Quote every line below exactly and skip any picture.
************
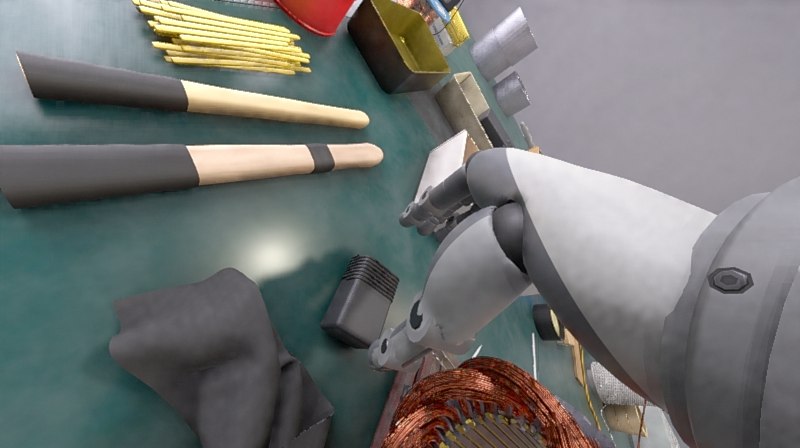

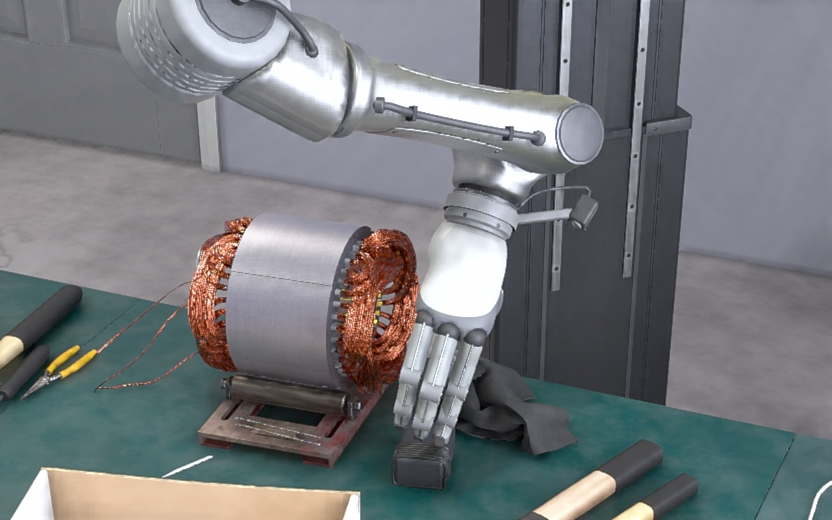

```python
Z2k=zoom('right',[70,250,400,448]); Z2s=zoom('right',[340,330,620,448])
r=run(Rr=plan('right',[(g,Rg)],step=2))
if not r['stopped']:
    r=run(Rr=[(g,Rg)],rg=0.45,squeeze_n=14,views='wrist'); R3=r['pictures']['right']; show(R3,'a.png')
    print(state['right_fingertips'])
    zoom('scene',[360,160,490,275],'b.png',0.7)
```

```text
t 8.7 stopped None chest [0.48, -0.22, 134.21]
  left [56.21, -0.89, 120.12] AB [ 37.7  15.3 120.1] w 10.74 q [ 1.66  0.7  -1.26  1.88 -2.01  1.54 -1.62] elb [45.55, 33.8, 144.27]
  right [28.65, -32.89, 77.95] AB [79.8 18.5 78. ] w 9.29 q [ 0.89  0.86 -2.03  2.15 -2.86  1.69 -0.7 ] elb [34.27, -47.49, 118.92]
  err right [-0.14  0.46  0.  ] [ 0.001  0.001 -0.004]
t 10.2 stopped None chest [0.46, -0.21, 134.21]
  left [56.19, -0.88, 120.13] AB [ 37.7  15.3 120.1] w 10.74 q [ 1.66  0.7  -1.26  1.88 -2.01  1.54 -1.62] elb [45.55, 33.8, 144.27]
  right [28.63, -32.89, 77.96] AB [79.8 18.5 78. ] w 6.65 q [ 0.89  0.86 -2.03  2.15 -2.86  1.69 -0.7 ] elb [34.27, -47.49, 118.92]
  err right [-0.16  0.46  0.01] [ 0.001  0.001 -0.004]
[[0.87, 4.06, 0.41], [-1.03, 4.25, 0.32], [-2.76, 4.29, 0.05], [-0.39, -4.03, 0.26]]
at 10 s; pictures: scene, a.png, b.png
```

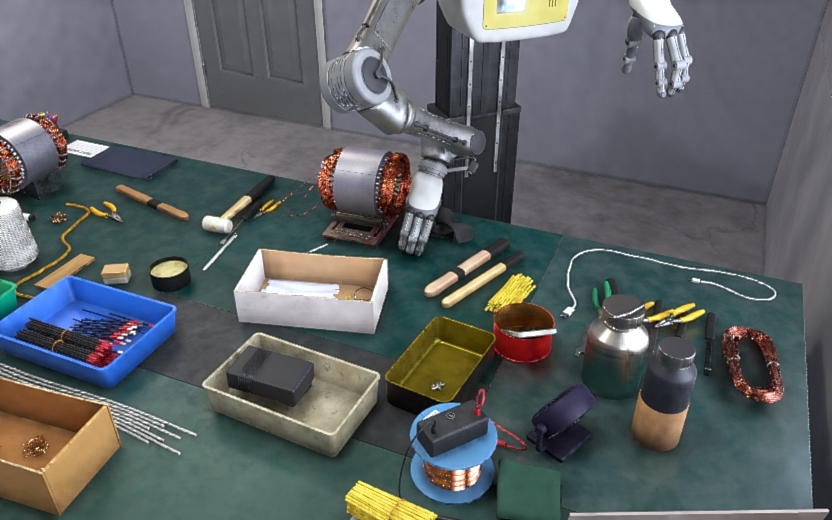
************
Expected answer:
```python
Z2k=zoom('right',[70,250,400,448]); Z2s=zoom('right',[340,330,620,448])
r=run(Rr=plan('right',[(g,Rg)],step=2))
if not r['stopped']:
    r=run(Rr=[(g,Rg)],rg=0.45,squeeze_n=14,views='wrist'); R3=r['pictures']['right']; show(R3,'a.png')
    print(state['right_fingertips'])
    zoom('scene',[360,160,490,275],'b.png',0.7)
```

```text
t 8.7 stopped None chest [0.48, -0.22, 134.21]
  left [56.21, -0.89, 120.12] AB [ 37.7  15.3 120.1] w 10.74 q [ 1.66  0.7  -1.26  1.88 -2.01  1.54 -1.62] elb [45.55, 33.8, 144.27]
  right [28.65, -32.89, 77.95] AB [79.8 18.5 78. ] w 9.29 q [ 0.89  0.86 -2.03  2.15 -2.86  1.69 -0.7 ] elb [34.27, -47.49, 118.92]
  err right [-0.14  0.46  0.  ] [ 0.001  0.001 -0.004]
t 10.2 stopped None chest [0.46, -0.21, 134.21]
  left [56.19, -0.88, 120.13] AB [ 37.7  15.3 120.1] w 10.74 q [ 1.66  0.7  -1.26  1.88 -2.01  1.54 -1.62] elb [45.55, 33.8, 144.27]
  right [28.63, -32.89, 77.96] AB [79.8 18.5 78. ] w 6.65 q [ 0.89  0.86 -2.03  2.15 -2.86  1.69 -0.7 ] elb [34.27, -47.49, 118.92]
  err right [-0.16  0.46  0.01] [ 0.001  0.001 -0.004]
[[0.87, 4.06, 0.41], [-1.03, 4.25, 0.32], [-2.76, 4.29, 0.05], [-0.39, -4.03, 0.26]]
at 10 s; pictures: scene, a.png, b.png
```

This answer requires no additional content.